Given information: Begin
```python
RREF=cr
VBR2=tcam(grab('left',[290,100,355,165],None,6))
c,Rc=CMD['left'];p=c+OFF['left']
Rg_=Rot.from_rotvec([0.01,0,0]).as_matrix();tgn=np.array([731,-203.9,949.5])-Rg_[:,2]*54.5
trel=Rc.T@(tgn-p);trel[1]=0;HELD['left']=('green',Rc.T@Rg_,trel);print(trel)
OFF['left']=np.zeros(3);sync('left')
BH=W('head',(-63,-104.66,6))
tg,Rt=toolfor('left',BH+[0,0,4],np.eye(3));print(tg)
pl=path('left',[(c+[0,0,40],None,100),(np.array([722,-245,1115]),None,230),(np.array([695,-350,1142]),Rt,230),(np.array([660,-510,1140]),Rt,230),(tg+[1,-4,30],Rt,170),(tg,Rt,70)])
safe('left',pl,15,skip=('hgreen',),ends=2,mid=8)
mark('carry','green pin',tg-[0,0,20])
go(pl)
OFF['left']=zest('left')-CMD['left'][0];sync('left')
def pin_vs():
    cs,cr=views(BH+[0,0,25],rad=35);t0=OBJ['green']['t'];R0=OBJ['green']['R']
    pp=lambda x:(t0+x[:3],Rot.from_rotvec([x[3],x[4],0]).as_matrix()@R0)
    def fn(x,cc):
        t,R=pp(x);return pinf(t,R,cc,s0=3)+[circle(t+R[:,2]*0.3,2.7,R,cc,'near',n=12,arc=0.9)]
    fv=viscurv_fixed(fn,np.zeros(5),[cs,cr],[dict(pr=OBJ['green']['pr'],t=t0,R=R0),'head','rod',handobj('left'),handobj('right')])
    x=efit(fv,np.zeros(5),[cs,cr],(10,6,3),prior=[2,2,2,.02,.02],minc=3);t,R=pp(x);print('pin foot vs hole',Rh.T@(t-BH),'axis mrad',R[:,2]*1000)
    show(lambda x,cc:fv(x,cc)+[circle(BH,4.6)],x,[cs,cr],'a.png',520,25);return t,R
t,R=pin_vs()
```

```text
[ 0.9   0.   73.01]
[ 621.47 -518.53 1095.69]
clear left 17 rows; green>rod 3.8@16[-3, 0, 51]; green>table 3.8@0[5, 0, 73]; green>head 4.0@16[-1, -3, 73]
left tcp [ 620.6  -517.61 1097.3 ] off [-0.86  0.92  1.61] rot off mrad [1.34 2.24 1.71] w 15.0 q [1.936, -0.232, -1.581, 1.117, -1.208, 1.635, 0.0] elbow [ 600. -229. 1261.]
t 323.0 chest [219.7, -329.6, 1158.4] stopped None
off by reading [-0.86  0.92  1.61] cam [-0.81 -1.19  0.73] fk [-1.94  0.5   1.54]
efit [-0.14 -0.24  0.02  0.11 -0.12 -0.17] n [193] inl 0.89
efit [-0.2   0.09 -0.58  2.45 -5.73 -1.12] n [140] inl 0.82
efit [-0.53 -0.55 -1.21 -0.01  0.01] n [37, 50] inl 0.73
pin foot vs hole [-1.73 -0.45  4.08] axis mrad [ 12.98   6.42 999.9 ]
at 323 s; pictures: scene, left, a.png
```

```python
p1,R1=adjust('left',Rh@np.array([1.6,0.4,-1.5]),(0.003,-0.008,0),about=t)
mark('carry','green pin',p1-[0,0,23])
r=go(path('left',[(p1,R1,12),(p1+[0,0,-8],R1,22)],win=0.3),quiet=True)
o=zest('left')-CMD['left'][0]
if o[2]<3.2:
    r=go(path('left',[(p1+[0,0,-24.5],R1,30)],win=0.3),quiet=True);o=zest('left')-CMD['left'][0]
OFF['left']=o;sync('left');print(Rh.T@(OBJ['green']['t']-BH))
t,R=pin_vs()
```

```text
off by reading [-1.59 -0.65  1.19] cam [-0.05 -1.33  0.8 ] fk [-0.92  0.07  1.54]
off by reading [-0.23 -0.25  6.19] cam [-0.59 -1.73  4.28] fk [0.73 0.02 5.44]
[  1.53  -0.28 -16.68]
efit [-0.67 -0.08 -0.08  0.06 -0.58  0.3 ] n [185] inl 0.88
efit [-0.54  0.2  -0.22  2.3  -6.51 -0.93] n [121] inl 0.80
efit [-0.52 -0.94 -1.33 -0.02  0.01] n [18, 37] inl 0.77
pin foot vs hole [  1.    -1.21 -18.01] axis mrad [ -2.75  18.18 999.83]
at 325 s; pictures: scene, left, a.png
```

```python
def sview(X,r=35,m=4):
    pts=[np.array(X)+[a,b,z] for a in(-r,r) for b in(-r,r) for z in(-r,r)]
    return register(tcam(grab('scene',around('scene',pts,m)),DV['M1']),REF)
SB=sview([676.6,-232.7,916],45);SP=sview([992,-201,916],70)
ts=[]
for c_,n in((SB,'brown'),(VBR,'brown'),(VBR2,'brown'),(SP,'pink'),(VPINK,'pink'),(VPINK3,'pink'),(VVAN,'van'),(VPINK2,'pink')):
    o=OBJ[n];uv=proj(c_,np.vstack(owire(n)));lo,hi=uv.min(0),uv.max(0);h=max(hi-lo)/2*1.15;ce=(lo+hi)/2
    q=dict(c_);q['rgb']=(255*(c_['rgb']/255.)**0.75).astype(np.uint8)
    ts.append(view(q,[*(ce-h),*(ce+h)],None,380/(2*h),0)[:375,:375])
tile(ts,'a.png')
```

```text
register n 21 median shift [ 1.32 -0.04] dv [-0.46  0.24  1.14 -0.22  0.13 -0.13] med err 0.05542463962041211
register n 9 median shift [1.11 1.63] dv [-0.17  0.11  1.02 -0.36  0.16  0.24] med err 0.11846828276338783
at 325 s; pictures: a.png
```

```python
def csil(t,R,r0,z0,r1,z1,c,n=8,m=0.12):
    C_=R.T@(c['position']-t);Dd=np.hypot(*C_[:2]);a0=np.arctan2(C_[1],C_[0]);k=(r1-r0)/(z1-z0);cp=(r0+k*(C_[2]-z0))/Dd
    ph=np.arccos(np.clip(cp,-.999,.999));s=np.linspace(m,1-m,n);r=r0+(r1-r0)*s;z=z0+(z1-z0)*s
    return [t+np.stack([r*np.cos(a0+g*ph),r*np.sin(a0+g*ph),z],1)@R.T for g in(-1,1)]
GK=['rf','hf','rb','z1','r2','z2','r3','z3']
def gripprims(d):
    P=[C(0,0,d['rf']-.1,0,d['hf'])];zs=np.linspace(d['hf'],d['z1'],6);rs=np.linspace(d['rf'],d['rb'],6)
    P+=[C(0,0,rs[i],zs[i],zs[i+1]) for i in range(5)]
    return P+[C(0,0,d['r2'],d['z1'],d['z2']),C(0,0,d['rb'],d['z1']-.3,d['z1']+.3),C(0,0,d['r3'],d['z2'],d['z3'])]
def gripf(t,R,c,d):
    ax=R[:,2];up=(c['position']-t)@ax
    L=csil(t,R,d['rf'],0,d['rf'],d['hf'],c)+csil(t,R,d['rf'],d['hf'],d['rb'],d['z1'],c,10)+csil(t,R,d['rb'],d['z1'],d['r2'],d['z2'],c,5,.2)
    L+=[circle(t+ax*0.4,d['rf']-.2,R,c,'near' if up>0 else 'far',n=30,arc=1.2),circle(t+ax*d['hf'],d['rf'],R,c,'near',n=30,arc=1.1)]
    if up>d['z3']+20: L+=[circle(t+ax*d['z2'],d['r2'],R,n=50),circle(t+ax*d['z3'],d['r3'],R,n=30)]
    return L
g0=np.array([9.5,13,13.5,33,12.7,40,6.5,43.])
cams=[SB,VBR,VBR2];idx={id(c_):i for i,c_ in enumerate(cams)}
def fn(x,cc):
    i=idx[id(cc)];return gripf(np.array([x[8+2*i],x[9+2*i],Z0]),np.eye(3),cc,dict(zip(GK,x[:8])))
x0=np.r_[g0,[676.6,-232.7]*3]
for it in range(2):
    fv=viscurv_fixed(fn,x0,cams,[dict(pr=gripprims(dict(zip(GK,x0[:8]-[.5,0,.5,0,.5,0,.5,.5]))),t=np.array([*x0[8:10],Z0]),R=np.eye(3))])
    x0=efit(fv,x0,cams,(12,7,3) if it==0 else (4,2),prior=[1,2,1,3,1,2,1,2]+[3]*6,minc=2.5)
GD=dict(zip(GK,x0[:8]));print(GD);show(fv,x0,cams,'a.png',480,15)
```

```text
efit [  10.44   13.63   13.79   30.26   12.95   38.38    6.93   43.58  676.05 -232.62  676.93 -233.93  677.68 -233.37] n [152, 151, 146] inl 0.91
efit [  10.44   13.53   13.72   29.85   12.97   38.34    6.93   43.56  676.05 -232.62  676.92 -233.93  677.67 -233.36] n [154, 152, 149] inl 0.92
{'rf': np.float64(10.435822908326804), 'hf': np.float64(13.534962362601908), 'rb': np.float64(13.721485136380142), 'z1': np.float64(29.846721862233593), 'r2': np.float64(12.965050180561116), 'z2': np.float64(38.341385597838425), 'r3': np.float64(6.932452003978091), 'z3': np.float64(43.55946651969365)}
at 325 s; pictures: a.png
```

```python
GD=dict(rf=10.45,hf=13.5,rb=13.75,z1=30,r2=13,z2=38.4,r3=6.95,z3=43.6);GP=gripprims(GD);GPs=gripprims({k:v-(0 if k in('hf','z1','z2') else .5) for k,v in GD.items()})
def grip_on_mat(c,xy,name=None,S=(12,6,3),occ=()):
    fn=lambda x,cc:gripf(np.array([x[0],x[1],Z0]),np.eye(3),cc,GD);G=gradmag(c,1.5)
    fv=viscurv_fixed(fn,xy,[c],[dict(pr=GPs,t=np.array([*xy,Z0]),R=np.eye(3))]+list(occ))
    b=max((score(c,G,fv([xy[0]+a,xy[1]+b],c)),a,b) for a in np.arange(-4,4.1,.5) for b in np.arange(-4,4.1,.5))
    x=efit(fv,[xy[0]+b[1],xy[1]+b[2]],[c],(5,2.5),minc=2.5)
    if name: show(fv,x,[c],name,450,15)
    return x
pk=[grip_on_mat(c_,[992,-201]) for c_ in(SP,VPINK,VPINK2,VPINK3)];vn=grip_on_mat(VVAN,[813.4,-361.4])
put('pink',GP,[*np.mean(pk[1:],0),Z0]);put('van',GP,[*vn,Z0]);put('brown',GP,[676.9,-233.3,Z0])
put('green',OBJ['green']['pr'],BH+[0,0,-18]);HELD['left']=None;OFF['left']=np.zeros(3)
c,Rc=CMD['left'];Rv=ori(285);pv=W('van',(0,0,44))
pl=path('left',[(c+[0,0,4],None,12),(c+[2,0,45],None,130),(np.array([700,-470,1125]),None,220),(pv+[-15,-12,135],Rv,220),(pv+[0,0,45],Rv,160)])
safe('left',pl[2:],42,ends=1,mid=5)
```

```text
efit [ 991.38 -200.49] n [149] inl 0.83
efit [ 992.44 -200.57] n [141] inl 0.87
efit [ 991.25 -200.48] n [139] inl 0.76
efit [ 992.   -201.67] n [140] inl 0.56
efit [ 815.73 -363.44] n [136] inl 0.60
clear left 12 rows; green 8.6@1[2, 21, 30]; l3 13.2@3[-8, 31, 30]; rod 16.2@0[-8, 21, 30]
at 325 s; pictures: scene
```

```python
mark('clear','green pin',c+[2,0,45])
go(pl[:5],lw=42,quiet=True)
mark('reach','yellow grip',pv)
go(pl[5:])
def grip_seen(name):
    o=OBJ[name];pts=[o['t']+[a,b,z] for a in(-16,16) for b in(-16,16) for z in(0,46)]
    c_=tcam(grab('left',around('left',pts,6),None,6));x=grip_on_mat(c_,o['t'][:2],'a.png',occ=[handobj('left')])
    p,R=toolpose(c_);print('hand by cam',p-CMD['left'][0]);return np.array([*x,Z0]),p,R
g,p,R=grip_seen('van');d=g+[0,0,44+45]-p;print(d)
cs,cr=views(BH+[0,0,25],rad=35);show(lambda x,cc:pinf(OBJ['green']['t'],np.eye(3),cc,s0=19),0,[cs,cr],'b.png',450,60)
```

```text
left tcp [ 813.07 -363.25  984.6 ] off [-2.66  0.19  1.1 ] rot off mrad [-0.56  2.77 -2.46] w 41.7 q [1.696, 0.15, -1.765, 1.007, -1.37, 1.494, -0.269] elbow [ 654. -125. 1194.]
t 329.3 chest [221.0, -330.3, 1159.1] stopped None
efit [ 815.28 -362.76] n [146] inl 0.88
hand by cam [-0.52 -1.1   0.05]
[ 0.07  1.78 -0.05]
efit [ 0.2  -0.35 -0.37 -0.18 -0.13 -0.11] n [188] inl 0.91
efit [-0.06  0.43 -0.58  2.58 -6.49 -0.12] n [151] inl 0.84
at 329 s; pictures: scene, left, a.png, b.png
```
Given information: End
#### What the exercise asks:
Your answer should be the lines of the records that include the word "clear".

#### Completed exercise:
clear left 17 rows; green>rod 3.8@16[-3, 0, 51]; green>table 3.8@0[5, 0, 73]; green>head 4.0@16[-1, -3, 73]
clear left 12 rows; green 8.6@1[2, 21, 30]; l3 13.2@3[-8, 31, 30]; rod 16.2@0[-8, 21, 30]
mark('clear','green pin',c+[2,0,45])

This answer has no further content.